On political executions
The National Assembly Party (NAAS) denounces the Saudi authorities’ politicisation of the death penalty and its usage to deter people from pursuing the enshrinement of their legitimate political and civil rights, such as peaceful protest and freedom of expression. We mourn the dozens of our people lost to these executions. The latest case was that of a youth named Mustafa Al Darwish who was convicted as a minor based on confessions extracted by torture. His trial lacked basic legal guarantees, despite pledges made governmental agencies to end the execution of minors, including Al Darwish who was mentioned by name. This horrendous act is emblematic of a wider repressive approach highlighted previously by the extrajudicial killing of Saudi journalist and critic Jamal Khashoggi.
The NAAS, therefore, asserts the need to confront this approach, especially after the mass execution sentences issued against several Muslim Brotherhood leaders in Egypt, following long, politicised, trials lacking basic guarantees. We are gravely concerned that the Saudi authorities will take the same approach against hundreds of political prisoners on the basis of belonging to the Muslim Brotherhood or other non-violent groups and associations. People have a right to free, non-violent association; labelling them as ‘terrorists’ is no more than an attempt at vilification, persecution, and separation from non-violent political work, creating a tumultuous climate which enables the rise of violent groups and leaves no room for stability and political and civil peace.
We call on all responsible parties and persons to heed their national and human duty to confront such practices and reform political and legal avenues in the pursuit of the peaceful transfer of power and the protection of people’s right to freedom of expression, political association, and peaceful assembly, without exclusion, persecution, or torture.

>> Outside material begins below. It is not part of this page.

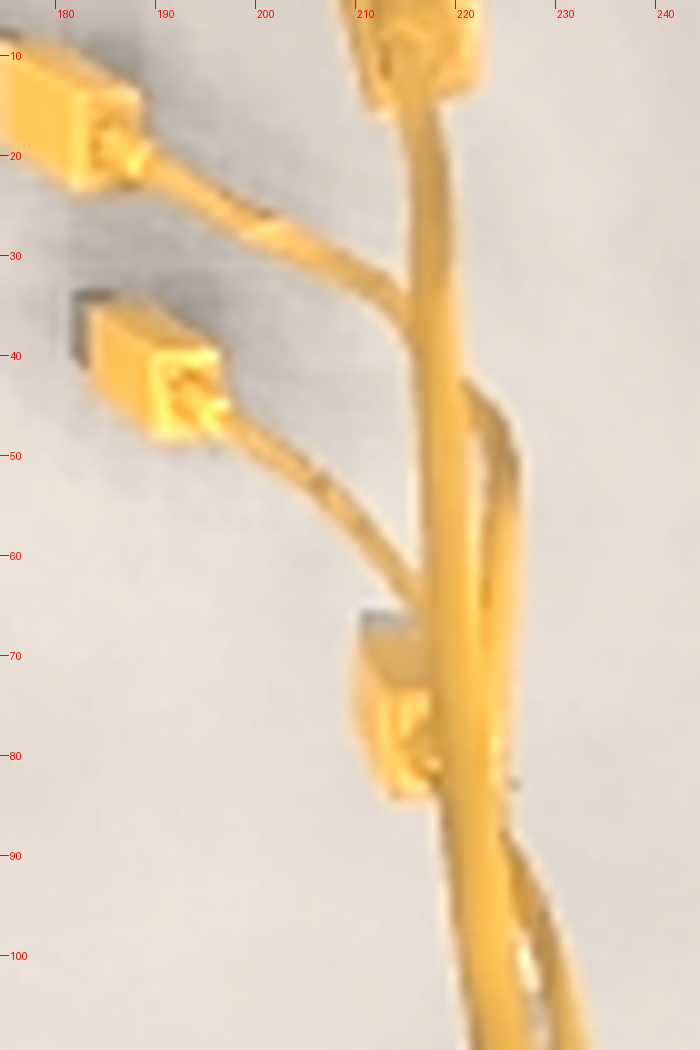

Finally, it is of grave concern that the death penalty – a final and in-correctable act – has reached its highest record in Saudi Arabia under the current rule of King Salman, which runs against a worldwide trend of decline in death penalty application. This reflects the high politicisation of this form of punishment and the diminishing role of fundamental laws, rights, and freedoms. It is of utmost urgency to take action regarding the ongoing cases of minors facing the death penalty on the basis of political belonging. They might come from various backgrounds and belongings, but they all face the same fate, and, therefore, need us to stand united to put an end to these practices once and for all, lest it becomes a lived, entrenched everyday reality, enshrined by law, targeting all of us.